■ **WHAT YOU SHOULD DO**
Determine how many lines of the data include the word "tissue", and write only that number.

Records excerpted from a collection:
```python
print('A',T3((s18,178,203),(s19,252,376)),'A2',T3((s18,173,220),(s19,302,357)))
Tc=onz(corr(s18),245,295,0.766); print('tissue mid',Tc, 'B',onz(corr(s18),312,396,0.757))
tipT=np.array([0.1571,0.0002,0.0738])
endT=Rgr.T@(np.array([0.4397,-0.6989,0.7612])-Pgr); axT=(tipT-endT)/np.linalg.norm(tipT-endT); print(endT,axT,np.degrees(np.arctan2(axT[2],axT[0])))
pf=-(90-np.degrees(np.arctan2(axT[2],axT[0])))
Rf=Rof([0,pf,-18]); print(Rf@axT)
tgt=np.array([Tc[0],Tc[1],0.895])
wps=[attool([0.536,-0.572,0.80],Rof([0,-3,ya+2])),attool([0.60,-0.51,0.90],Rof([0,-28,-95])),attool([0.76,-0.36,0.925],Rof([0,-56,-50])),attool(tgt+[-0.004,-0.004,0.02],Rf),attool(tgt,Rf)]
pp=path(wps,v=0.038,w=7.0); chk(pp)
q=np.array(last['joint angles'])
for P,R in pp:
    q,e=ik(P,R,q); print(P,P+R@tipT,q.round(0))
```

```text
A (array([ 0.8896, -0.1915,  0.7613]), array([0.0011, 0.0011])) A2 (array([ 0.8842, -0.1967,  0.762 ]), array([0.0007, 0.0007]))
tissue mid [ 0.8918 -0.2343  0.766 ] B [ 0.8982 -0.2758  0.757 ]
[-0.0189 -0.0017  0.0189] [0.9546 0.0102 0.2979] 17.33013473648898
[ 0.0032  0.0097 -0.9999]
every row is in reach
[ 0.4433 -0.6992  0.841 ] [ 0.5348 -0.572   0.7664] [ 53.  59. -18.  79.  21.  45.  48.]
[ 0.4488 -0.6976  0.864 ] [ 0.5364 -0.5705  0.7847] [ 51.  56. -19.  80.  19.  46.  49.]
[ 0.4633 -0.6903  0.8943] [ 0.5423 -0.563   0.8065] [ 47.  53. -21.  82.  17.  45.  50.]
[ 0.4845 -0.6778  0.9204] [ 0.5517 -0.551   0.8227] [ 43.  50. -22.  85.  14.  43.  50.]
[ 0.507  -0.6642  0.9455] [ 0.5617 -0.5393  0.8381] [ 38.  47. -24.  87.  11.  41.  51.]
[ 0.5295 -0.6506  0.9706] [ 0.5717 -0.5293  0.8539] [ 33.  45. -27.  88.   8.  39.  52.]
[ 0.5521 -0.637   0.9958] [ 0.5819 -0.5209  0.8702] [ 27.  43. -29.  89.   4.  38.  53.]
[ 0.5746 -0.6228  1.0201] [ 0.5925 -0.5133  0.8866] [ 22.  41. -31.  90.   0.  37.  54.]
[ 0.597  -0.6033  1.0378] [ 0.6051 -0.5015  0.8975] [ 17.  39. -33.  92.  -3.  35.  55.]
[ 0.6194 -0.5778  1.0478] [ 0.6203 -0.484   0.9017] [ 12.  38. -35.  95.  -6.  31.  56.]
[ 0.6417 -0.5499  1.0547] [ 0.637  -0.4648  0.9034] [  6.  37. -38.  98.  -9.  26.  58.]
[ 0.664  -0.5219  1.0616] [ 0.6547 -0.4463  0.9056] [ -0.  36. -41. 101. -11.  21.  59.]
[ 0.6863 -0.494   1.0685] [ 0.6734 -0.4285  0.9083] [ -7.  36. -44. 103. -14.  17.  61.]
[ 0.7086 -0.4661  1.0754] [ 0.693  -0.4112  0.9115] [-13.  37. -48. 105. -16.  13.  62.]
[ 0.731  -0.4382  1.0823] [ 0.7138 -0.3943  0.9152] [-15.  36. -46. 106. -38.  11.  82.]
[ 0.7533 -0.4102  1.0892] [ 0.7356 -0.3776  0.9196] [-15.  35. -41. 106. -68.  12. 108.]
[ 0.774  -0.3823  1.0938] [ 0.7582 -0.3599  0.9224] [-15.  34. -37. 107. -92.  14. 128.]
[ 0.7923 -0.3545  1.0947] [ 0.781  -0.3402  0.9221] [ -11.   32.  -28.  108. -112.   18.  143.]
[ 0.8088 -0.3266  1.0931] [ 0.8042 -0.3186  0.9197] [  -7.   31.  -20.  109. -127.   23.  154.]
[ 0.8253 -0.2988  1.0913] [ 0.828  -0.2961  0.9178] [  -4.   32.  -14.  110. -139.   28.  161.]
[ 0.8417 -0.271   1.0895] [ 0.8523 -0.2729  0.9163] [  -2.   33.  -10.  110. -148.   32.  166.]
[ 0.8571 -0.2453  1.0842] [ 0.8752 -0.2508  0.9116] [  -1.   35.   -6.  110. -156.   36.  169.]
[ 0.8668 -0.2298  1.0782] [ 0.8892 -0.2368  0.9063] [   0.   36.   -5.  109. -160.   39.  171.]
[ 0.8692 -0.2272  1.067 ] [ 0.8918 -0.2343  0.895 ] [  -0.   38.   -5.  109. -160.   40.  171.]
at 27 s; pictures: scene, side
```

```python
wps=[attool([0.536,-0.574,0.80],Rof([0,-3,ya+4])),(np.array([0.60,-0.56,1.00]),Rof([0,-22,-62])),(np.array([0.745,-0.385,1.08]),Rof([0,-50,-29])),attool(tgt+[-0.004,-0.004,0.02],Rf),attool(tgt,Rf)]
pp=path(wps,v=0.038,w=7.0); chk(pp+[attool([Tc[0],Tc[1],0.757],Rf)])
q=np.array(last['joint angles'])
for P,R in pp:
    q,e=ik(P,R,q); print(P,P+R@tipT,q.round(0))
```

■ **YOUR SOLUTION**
2